Cette solution doit cependant être adaptée aux spécificités du bâtiment. Dans une structure avec trop de rayonnement ou fermée sur l’extérieur, les ventilateurs brasseront de l’air chaud et vicié. De même, un mauvais emplacement ou une mauvaise orientation favorisera le regroupement des animaux. Ils doivent donc être installés sur des lieux stratégiques comme à proximité des robots de traite, des zones d’accès à l’auge ou des couloirs entre les logettes.

 

Pour la gestion de l’humidité, la brumisation ou le douchage rafraichissent les animaux et font baisser leur température corporelle, mais ces systèmes doivent être couplés avec des vitesses de brassage d’air importantes. Ces aménagements sont proscrits dans des milieux clos.

 

Il existe deux types de brumisation, en basse pression et en haute pression. Son efficacité variera en fonction de la taille des gouttes. En système basse pression, il est préférable de projeter la brume vers les ventilateurs afin d’éclater les gouttes. Il est déconseillé de l’installer à proximité des lieux de traite car ce sont des environnements relativement fermés.
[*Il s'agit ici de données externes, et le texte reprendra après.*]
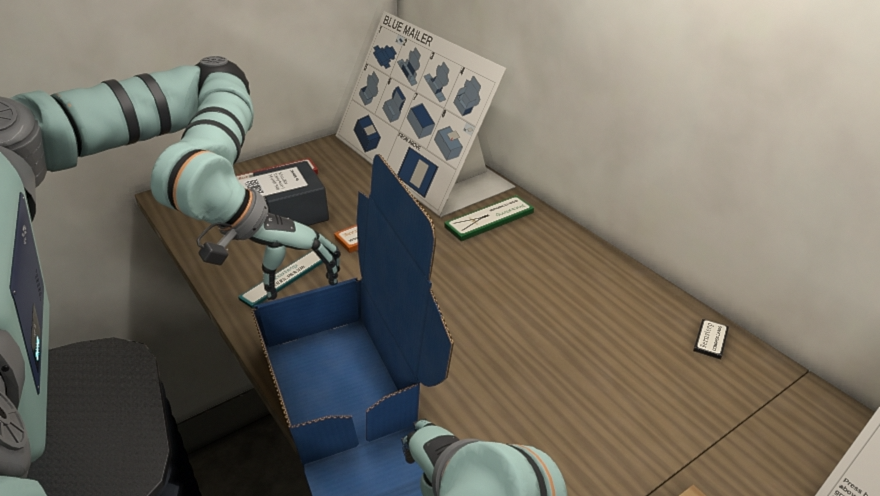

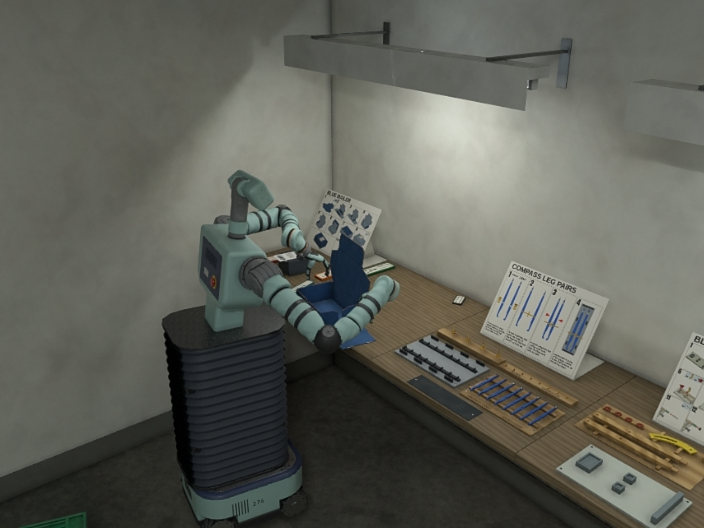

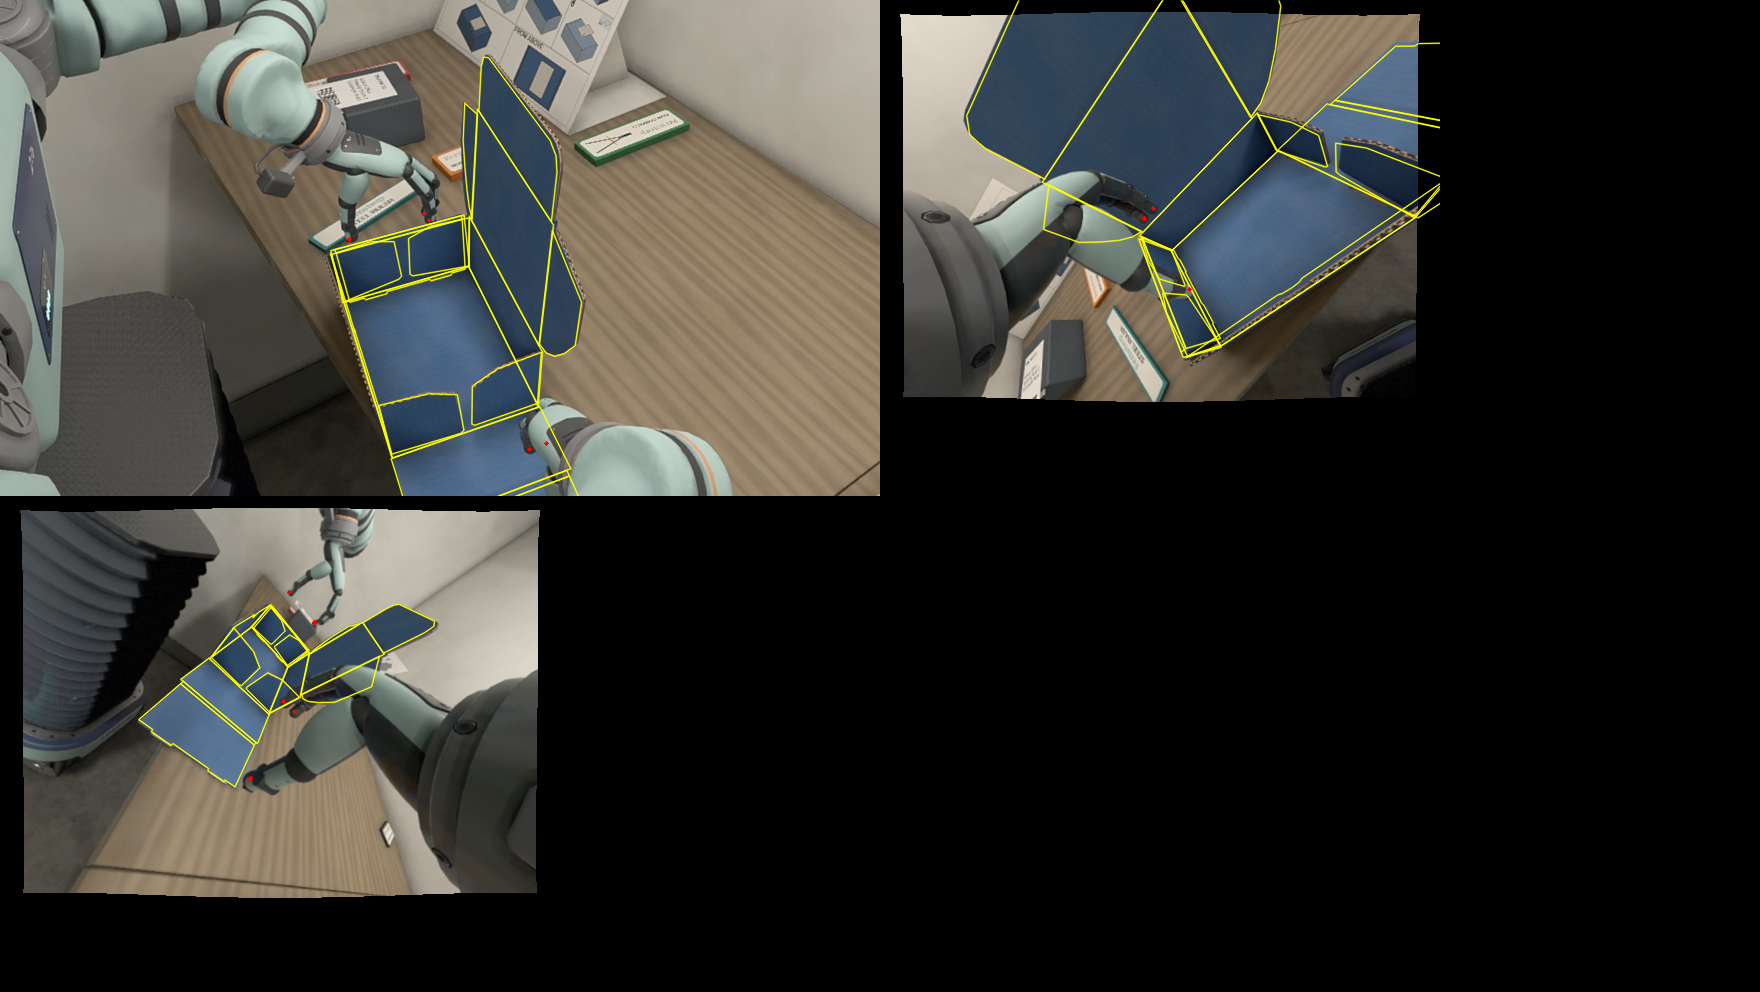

Les dégagements d’ammoniac générés par les bouses mélangés à l’air chaud et humide sont corrosifs pour le matériel.

 

La consommation en eau de la brumisation reste limitée, elle nécessitera tout de même un entretien régulier des buses. Le douchage peut être installé dans l’aire d’attente dans le cas d’une traite conventionnelle. En traite robotisée, le douchage à l’auge est la solution la plus efficace. Dans tous les cas, le pilotage de l’ambiance du bâtiment devra être adapté à la réponse des animaux, évolution de la production ou température des vaches sentinelles.